OpenRouter currently supports over 400 models from more than 70 model vendors.
The official website also reveals that the platform's monthly processing volume has reached 100 trillion tokens, with over 10 million users worldwide.
In the announcement of its Series B financing in May 2026, it was also mentioned that in the past six months, OpenRouter's weekly processing volume increased from 50 trillion tokens to 250 trillion tokens, serving over 8 million developers.

These numbers indicate one thing:
OpenRouter is no longer a niche developer tool; it is a significant entry point for AI calls.
Using it is also straightforward for developers.

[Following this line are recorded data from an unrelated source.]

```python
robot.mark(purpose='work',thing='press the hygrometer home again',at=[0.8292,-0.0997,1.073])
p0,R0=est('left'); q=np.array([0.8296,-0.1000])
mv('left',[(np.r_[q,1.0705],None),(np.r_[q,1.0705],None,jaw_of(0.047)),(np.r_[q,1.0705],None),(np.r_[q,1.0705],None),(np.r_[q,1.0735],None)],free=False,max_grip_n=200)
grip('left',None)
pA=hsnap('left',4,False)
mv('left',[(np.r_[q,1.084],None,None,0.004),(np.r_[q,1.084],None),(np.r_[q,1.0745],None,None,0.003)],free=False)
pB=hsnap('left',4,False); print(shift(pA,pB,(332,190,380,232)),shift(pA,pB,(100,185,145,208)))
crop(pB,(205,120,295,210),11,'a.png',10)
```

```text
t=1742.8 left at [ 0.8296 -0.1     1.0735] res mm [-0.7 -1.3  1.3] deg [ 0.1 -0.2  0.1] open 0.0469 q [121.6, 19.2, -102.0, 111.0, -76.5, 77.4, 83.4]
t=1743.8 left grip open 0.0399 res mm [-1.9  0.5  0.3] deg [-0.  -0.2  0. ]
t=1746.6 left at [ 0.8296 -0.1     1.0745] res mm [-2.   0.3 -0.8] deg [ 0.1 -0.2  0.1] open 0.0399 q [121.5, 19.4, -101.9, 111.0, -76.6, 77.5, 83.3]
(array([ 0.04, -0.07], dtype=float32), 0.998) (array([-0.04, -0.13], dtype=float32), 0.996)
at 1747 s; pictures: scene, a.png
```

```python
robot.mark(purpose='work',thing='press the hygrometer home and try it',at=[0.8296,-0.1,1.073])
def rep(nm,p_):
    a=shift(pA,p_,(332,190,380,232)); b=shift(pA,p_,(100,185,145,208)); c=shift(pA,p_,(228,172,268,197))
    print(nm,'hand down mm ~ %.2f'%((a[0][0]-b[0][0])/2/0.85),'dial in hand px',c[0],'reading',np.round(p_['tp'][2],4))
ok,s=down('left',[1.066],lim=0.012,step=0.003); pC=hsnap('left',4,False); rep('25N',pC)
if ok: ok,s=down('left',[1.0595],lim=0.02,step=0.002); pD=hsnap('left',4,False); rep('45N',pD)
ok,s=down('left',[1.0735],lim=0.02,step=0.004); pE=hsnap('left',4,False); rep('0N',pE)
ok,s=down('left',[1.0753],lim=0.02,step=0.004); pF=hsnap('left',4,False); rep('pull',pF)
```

Previously, you had to connect to OpenAI, Anthropic, Google, DeepSeek, Mistral, xAI, etc., separately.
Each connection required documentation review, API key application, billing binding, handling interface discrepancies, reviewing rate-limiting rules, and exception handling.
With OpenRouter, developers can call different models through the same interface.
Many times, the code that originally used the OpenAI interface only needs to change the base URL, switch the API key, and specify the model name to call other models through OpenRouter.
This has also been one of the reasons for its rapid early growth: low migration costs.
Why don't developers connect directly to model companies?
It seems that developers can completely bypass OpenRouter and go directly to the model company's official website to activate the API.
But in real development, this is not so simple.
If an AI product is just a demo, one model is enough. However, once it enters real business, it becomes very difficult to rely on just one model.
For example, an AI writing tool may have several different types of tasks:
- Generating titles can be done with cheaper models;
- Writing long articles requires stronger text capabilities;
- Analyzing data needs models with long context;
- Content moderation requires low-cost, high-stability classification abilities;
- Enterprise clients require that data is not retained, so vendors that comply with data policies must be chosen;
- During peak times, if a model is rate-limited, it needs to automatically switch to a backup model.
At this point, the question is not just about "connecting to an API."
The team needs to maintain a complete model calling system:
Which model is responsible for which task, which model is cheaper, which vendor is faster, which vendor has a lower failure rate, how to switch when problems occur, how to attribute bills, and how to isolate enterprise client data.
Moreover, the model market is changing rapidly.
Today, Claude may be better for writing code, tomorrow Gemini might have advantages in long contexts, and the day after tomorrow DeepSeek or some open-source model might drive prices down.
Model capabilities, prices, context lengths, and vendor policies are constantly changing.
The value of OpenRouter lies here.
It does not write AI applications for developers, but manages "which model to use, how to call it, how to ensure redundancy, and how to control costs."
Not just a model supermarket, but a model scheduling layer
If OpenRouter is only understood as a "model supermarket," its value will be underestimated.
A model supermarket addresses the issue of "there are many models here, you can choose."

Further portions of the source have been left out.